Most on tour don’t win these titles and have the mental durability to stay on tour anyway, but consistent losses to the same player must make one think of where they sit on the food chain. After Miami, Fucsovics had a substandard clay season, failing to score more than one win at Monte-Carlo, Madrid, Rome, or Roland-Garros. He could hardly be blamed if he had a mental lapse — where does the path lead after one player is seemingly always there to stop you, forcing you to confront the thought that your game may just be too far away from the highest level?

Instead of wilting, Fucsovics went to Stuttgart to prepare for Wimbledon. Ugo Humbert thrashed him in the first round. The Hungarian then went to Eastbourne, fighting past Aljaž Bedene in a third-set tiebreak, before falling to Soonwoo Kwon. But then London began to call.

Down a set to rising star Jannik Sinner in the first round, Fucsovics dug in and exploited the Italian’s often shaky serve. He had broken nine times by the end of the four-set win. After his second-round opponent retired mid-match, Fucsovics toppled ninth seed Diego Schwartzman, again in four sets. The reward for the Hungarian’s run? A rematch with his 2021 tormentor, Andrey Rublev.

Rublev has less experience on grass than on hard or clay courts, but matchup demons are matchup demons. Fucsovics managed to win the first set, but Rublev wrestled away the second and third. A two-sets-to-one deficit is hardly ever successfully dealt with. Despite this, Fucsovics again willed himself not to fold. He somehow won nine consecutive games, making his rival (yes, that term was becoming more and more apt for the matchup) experience something similar to what Fucsovics had endured in Miami.

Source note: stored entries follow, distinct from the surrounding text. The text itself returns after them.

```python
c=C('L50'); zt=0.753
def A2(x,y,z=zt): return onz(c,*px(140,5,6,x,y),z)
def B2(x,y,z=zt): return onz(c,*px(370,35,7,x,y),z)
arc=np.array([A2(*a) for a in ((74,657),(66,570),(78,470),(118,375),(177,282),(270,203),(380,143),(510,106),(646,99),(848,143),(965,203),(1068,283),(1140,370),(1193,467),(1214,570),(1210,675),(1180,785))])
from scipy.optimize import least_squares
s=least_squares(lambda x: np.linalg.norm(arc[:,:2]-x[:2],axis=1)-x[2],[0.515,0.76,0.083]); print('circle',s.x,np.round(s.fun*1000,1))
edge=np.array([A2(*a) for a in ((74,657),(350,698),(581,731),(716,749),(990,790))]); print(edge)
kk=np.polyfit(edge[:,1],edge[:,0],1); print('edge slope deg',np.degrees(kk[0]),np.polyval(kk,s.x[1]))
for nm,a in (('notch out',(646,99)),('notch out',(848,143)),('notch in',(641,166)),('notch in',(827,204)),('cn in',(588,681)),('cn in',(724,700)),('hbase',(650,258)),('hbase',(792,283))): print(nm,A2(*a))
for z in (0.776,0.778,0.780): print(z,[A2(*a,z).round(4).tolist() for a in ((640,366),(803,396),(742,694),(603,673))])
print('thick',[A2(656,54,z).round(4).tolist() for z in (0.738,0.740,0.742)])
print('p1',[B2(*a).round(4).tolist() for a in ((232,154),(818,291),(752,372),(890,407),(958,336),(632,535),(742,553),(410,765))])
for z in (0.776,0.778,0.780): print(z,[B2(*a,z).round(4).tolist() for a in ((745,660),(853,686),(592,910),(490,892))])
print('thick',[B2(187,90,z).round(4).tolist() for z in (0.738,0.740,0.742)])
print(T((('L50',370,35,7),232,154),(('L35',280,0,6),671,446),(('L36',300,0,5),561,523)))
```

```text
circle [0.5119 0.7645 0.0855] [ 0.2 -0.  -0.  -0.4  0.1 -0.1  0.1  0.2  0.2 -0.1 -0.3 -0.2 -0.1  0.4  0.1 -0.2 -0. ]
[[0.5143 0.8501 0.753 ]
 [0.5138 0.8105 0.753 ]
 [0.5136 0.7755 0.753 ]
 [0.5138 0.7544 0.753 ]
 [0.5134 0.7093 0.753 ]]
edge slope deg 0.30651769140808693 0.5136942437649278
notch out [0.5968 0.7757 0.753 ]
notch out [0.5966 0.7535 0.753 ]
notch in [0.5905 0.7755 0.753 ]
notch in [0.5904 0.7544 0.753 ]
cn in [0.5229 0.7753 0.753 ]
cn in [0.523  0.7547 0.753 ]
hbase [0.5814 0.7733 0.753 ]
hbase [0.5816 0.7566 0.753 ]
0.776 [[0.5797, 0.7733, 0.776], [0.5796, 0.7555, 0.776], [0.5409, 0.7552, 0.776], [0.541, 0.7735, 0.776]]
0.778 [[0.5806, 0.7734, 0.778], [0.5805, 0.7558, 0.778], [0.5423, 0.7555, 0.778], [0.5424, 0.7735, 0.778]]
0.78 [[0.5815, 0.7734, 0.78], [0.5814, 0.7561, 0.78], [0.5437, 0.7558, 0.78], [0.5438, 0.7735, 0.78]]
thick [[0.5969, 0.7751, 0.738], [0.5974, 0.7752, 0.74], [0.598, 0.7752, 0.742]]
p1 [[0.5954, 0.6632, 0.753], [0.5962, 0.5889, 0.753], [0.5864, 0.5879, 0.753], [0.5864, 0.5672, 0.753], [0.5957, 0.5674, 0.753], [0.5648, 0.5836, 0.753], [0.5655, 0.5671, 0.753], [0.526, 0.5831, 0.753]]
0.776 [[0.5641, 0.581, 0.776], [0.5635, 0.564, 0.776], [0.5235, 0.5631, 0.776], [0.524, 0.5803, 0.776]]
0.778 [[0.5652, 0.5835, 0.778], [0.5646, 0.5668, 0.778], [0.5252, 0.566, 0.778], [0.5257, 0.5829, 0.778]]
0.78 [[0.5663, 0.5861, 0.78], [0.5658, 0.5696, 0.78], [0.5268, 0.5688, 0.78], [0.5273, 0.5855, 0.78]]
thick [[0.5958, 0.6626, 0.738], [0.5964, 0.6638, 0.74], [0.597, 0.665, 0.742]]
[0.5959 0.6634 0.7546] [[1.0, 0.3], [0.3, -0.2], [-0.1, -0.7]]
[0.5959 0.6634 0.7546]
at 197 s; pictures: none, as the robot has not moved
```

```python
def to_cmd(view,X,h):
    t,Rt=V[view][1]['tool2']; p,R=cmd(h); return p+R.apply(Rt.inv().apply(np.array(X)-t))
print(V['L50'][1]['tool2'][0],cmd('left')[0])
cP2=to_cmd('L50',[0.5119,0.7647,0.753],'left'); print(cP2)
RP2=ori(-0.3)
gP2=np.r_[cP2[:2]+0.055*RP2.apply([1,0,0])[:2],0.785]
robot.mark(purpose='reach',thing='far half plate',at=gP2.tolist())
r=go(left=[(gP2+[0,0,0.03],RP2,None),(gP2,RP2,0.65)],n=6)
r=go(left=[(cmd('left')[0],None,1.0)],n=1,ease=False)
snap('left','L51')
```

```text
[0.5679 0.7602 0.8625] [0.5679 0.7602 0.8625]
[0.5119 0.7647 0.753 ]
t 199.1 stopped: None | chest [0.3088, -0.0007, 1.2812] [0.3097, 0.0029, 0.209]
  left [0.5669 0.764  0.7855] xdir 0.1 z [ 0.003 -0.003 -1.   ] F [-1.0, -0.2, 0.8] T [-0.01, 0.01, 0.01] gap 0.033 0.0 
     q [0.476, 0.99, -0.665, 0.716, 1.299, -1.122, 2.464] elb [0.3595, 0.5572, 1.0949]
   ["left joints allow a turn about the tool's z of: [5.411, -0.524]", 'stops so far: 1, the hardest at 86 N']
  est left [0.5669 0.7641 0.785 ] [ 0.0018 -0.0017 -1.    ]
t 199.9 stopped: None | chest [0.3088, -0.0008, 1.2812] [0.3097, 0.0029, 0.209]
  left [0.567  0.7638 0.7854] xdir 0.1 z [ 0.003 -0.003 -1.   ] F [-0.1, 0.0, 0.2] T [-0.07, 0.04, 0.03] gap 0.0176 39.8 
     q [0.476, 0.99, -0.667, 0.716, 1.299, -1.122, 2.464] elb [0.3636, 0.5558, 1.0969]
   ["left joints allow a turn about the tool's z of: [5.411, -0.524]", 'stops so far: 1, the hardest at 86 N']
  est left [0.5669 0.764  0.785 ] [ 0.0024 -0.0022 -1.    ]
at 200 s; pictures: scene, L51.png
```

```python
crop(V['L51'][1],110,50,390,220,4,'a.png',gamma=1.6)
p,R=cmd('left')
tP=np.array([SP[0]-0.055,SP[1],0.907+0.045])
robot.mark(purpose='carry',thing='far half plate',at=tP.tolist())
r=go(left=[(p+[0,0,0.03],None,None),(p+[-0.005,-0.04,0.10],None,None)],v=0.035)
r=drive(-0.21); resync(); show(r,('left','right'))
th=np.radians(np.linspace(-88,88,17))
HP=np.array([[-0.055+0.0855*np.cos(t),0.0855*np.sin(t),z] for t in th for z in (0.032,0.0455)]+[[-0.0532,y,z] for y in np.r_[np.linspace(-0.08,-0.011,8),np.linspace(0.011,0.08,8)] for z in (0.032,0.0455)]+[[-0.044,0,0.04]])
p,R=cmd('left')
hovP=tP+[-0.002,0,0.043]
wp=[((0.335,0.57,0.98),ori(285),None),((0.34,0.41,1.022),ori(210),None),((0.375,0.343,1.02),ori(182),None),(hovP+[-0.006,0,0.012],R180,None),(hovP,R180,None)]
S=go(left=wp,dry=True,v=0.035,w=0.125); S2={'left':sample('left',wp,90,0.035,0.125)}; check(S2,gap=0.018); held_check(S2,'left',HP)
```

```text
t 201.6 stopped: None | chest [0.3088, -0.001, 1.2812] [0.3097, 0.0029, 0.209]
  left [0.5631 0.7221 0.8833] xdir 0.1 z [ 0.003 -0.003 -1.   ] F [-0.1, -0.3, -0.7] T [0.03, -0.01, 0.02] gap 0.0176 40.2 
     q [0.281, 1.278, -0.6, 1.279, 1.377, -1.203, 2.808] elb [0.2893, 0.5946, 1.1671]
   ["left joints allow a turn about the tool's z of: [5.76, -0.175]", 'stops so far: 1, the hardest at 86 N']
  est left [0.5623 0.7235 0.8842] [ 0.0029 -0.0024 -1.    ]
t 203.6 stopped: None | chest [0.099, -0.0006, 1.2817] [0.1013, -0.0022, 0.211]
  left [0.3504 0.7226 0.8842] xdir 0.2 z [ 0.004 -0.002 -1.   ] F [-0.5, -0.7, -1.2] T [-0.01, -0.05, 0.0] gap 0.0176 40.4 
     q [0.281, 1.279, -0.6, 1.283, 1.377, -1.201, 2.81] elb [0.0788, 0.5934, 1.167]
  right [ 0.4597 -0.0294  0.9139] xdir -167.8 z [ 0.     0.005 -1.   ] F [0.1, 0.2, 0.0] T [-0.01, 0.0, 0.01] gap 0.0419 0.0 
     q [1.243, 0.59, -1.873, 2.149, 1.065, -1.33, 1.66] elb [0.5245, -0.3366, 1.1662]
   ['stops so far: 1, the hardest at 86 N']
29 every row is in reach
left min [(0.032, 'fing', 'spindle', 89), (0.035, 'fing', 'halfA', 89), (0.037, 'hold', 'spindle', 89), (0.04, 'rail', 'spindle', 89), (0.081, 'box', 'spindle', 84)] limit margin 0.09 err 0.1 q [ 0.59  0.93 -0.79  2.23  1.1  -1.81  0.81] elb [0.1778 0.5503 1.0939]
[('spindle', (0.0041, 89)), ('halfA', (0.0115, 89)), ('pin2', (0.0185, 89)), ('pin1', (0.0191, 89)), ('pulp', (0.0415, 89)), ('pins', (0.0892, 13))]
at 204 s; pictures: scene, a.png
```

Rublev made Fucsovics earn the victory, making a last push in the final game of the match, but the Hungarian saved a break point by capping a long rally with a sweeping forehand winner. Two points later, he had at last turned the tables on Rublev. He was no longer the one feeling the sting of a loss; he had ascended while forcing his rival backwards.

Tennis is cruel, not just in its brutal doses of pain after a loss, but in the relentless way it hurls difficult opponents at its players. Márton Fucsovics now has to play Novak Djokovic, a 19-time major champion and the world number one. Despite his perseverance, Fucsovics will not win this quarterfinal — it takes a nearly indescribable amount of game and willingness to suffer to beat Djokovic in a best-of-five tennis match — but for now, that isn’t the point.

That’s because while tennis is an unforgiving employer, its demanding nature can sometimes pull mind-boggling levels of endurance — both physical and mental — from players, forcing them to scour the inner reaches of their will in order to win the next point, the next match, the next tournament.

When players are up to tennis’s imposing challenge, we get epic tales like Fucsovics overcoming Rublev to make the quarterfinals of Wimbledon.